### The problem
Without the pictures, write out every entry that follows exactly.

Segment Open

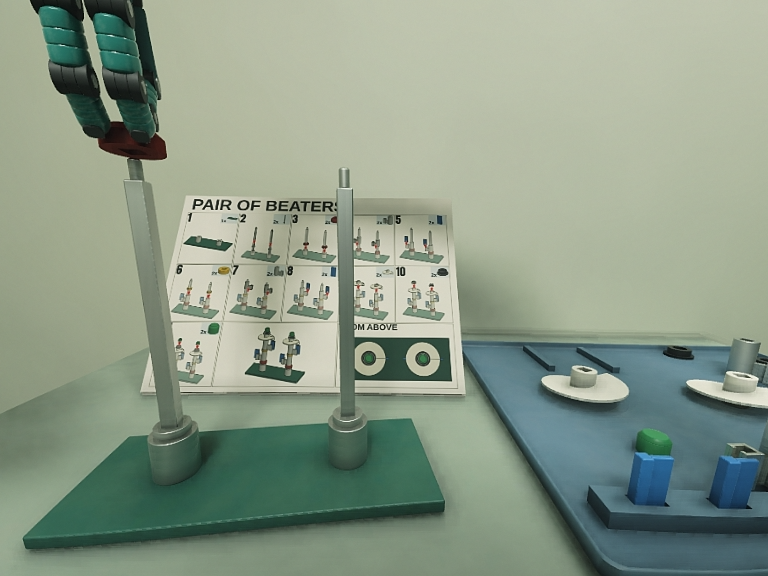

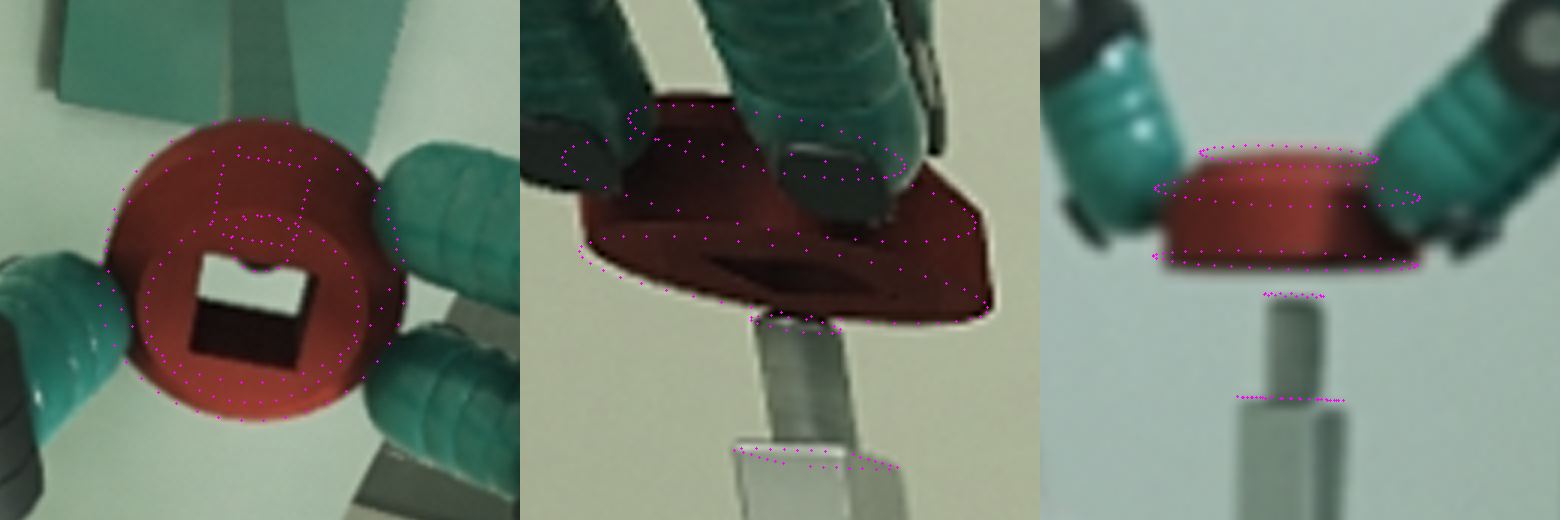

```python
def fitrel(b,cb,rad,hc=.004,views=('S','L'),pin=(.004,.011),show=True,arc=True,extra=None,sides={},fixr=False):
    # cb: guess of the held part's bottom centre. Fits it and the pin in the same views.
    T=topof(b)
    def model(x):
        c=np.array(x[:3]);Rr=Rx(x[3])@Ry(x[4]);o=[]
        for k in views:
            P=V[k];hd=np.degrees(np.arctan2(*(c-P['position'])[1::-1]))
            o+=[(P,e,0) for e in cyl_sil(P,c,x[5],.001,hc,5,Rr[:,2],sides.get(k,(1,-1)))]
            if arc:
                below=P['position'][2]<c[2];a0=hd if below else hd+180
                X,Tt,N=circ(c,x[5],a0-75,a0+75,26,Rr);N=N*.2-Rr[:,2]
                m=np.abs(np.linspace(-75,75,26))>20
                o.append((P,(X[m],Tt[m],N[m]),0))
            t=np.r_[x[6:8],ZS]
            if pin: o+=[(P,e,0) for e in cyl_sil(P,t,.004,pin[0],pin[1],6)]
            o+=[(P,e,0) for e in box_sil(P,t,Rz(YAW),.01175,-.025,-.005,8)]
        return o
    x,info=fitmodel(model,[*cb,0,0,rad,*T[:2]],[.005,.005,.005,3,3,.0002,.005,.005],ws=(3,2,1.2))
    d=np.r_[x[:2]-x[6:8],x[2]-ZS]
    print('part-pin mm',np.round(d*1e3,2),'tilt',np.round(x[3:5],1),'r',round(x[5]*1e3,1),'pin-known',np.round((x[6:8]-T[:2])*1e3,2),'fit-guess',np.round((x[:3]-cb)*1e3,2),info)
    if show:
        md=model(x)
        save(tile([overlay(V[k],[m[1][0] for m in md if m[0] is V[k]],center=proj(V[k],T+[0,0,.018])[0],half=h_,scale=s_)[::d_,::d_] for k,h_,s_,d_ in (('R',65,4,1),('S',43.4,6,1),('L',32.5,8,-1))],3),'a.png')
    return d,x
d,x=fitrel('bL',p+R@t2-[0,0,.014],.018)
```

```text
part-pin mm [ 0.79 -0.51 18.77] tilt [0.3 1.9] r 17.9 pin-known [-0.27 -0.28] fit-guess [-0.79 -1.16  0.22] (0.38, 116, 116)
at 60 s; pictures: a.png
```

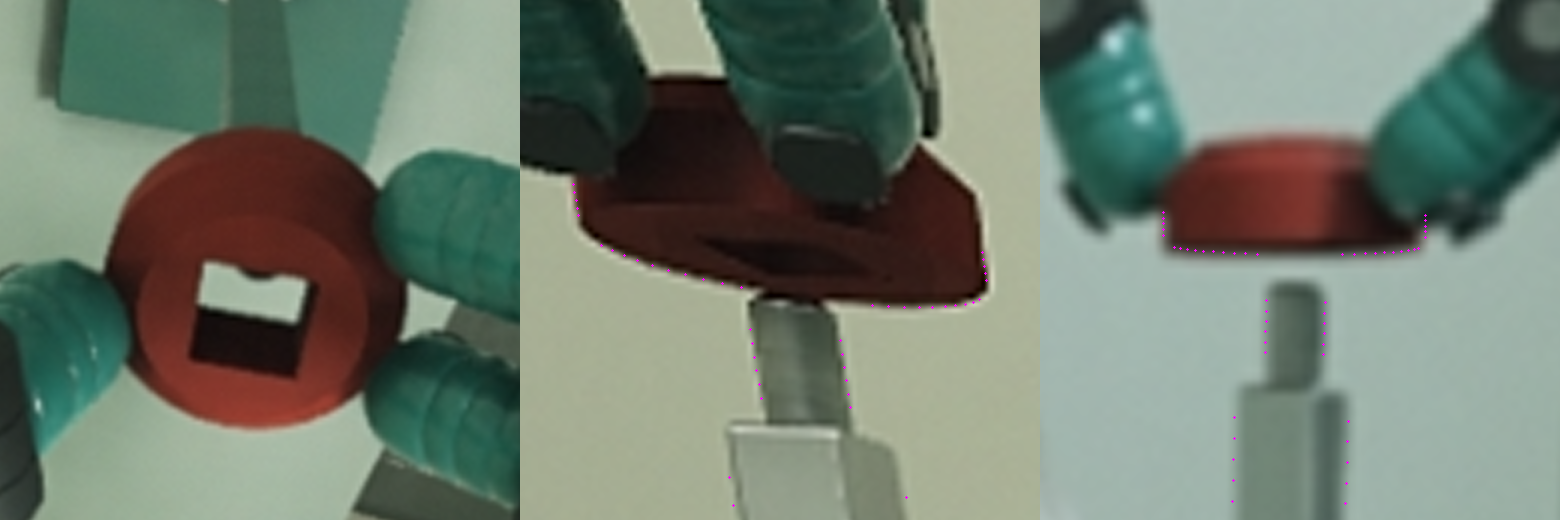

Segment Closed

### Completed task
```python
def fitrel(b,cb,rad,hc=.004,views=('S','L'),pin=(.004,.011),show=True,arc=True,extra=None,sides={},fixr=False):
    # cb: guess of the held part's bottom centre. Fits it and the pin in the same views.
    T=topof(b)
    def model(x):
        c=np.array(x[:3]);Rr=Rx(x[3])@Ry(x[4]);o=[]
        for k in views:
            P=V[k];hd=np.degrees(np.arctan2(*(c-P['position'])[1::-1]))
            o+=[(P,e,0) for e in cyl_sil(P,c,x[5],.001,hc,5,Rr[:,2],sides.get(k,(1,-1)))]
            if arc:
                below=P['position'][2]<c[2];a0=hd if below else hd+180
                X,Tt,N=circ(c,x[5],a0-75,a0+75,26,Rr);N=N*.2-Rr[:,2]
                m=np.abs(np.linspace(-75,75,26))>20
                o.append((P,(X[m],Tt[m],N[m]),0))
            t=np.r_[x[6:8],ZS]
            if pin: o+=[(P,e,0) for e in cyl_sil(P,t,.004,pin[0],pin[1],6)]
            o+=[(P,e,0) for e in box_sil(P,t,Rz(YAW),.01175,-.025,-.005,8)]
        return o
    x,info=fitmodel(model,[*cb,0,0,rad,*T[:2]],[.005,.005,.005,3,3,.0002,.005,.005],ws=(3,2,1.2))
    d=np.r_[x[:2]-x[6:8],x[2]-ZS]
    print('part-pin mm',np.round(d*1e3,2),'tilt',np.round(x[3:5],1),'r',round(x[5]*1e3,1),'pin-known',np.round((x[6:8]-T[:2])*1e3,2),'fit-guess',np.round((x[:3]-cb)*1e3,2),info)
    if show:
        md=model(x)
        save(tile([overlay(V[k],[m[1][0] for m in md if m[0] is V[k]],center=proj(V[k],T+[0,0,.018])[0],half=h_,scale=s_)[::d_,::d_] for k,h_,s_,d_ in (('R',65,4,1),('S',43.4,6,1),('L',32.5,8,-1))],3),'a.png')
    return d,x
d,x=fitrel('bL',p+R@t2-[0,0,.014],.018)
```

```text
part-pin mm [ 0.79 -0.51 18.77] tilt [0.3 1.9] r 17.9 pin-known [-0.27 -0.28] fit-guess [-0.79 -1.16  0.22] (0.38, 116, 116)
at 60 s; pictures: a.png
```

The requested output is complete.